Customers of Troy-based Flagstar Bancorp. are among those impacted by what appears to be a damaging cybersecurity breach of a Silicon Valley file-sharing firm.
As a result of the potential breach of customer information, the bank says it will offer those impacted a free two-year membership in credit monitoring and identity theft protection services.
Flagstar Bank, among the largest lenders headquartered in Michigan, announced on March 5 that it was informed in late January by vendor Accellion Inc. that the latter company had been breached.
“After Accellion informed us of the incident, Flagstar permanently discontinued use of this file sharing platform. Unfortunately, we have learned that the unauthorized party was able to access some of Flagstar’s information on the Accellion platform and that we are one of numerous Accellion clients who were impacted,” the bank wrote in a statement on its website.

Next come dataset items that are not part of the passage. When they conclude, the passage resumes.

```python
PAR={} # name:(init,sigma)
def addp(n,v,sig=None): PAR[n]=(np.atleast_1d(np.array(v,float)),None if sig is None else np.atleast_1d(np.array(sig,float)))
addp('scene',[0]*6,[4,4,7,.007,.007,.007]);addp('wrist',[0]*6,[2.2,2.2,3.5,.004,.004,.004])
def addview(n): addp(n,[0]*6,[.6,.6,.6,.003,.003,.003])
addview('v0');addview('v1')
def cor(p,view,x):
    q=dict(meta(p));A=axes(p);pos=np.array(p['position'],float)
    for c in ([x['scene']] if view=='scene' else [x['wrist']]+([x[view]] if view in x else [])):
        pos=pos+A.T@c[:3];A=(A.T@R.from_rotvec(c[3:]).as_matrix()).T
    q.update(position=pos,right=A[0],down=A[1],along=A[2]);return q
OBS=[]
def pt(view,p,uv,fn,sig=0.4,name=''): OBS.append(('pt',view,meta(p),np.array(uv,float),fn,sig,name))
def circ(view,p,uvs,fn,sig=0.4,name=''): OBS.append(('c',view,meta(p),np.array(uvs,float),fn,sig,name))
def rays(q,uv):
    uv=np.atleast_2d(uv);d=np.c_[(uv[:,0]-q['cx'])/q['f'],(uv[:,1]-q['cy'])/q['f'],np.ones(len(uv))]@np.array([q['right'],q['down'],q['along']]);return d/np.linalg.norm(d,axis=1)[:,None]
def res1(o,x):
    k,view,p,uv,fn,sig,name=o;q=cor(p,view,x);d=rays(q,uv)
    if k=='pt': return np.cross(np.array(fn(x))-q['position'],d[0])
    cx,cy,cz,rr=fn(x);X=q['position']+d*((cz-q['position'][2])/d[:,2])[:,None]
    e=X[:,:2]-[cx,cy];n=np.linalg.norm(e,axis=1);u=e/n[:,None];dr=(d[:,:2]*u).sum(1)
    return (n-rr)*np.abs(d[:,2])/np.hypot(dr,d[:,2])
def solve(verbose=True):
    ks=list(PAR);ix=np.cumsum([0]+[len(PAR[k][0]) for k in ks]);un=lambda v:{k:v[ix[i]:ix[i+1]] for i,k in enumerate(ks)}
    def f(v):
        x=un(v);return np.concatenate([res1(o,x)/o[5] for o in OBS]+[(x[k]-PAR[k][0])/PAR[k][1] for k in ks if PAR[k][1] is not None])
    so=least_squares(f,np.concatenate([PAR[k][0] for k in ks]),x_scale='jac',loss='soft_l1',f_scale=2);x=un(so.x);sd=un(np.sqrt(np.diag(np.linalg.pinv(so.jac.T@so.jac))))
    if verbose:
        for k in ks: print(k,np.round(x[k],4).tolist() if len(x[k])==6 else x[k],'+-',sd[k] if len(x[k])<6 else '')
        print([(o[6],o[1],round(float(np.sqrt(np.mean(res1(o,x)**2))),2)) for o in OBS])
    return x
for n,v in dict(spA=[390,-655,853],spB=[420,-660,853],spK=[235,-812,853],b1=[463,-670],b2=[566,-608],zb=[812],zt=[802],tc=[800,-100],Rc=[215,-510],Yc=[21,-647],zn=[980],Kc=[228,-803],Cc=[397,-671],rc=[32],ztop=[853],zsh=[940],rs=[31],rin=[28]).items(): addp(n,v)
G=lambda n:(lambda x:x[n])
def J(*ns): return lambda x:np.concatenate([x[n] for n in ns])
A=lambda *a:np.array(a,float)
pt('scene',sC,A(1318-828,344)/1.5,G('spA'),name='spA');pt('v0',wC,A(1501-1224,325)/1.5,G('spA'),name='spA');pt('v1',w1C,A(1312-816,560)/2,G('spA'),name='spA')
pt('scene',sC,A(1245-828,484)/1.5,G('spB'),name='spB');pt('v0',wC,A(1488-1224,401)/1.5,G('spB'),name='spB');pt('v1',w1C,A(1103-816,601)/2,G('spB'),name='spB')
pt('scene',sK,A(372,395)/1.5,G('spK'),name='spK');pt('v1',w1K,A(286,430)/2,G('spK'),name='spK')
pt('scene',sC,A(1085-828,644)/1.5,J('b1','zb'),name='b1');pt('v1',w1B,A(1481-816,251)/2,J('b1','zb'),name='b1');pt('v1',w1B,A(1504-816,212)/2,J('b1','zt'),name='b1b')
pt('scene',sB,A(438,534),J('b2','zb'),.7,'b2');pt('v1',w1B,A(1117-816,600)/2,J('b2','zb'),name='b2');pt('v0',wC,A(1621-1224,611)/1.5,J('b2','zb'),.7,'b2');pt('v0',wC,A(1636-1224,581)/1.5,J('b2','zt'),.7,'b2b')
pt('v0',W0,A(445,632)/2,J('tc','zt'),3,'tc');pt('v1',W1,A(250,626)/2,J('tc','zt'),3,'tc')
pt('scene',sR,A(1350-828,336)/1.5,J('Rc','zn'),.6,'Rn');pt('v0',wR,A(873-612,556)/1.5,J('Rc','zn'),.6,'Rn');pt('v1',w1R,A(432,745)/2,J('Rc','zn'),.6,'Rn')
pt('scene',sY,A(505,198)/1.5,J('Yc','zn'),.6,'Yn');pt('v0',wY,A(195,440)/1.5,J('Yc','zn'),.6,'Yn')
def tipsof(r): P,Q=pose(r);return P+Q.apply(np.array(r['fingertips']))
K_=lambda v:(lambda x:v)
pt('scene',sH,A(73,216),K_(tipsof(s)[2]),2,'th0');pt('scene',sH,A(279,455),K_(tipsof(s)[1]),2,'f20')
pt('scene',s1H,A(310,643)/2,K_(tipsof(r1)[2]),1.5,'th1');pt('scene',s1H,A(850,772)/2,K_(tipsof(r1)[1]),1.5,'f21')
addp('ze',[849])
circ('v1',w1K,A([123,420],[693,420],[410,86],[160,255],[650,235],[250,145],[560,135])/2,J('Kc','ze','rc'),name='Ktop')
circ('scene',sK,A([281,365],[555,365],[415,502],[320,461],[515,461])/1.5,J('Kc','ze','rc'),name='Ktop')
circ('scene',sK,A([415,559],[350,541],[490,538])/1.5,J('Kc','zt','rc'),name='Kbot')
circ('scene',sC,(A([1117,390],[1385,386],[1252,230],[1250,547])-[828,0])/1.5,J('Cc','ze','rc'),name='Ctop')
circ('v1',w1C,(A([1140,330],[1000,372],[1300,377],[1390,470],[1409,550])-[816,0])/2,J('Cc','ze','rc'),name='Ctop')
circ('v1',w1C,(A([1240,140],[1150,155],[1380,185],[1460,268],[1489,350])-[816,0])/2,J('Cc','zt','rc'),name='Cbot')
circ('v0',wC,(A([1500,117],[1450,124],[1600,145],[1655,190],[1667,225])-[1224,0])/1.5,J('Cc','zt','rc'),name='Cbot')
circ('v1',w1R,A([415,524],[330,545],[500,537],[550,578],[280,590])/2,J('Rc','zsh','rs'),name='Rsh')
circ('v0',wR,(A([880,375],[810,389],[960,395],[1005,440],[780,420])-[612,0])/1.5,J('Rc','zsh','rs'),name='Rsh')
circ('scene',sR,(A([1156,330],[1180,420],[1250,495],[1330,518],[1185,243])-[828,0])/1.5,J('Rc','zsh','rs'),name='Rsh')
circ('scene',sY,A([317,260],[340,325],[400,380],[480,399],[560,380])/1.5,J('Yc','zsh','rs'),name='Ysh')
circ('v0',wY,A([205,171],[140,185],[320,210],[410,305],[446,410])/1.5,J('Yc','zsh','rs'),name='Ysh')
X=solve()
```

“Upon discovery, we acted immediately to contain the threat and engaged a team of third-party forensic experts to investigate and determine the full scope of this incident,” the statement continued. “After a thorough, diligent review of the data, we are now in the process of notifying impacted customers directly via U.S. Mail.”
It’s unclear how many customers of the bank may have been impacted.
A published report earlier this month in Vice reported that hackers had posted a multitude of personal information — names, social security numbers, and home addresses — of Flagstar employees in a purported extortion attempt.
A spokesperson for Flagstar Bank declined to specific questions from Crain’s on Wednesday evening.
The hack at the end of this year appears to have impacted a host of Accelion clients, including the central bank of New Zealand, Harvard Business School, and Jones Day, a major U.S. law firm, according to The Associated Press.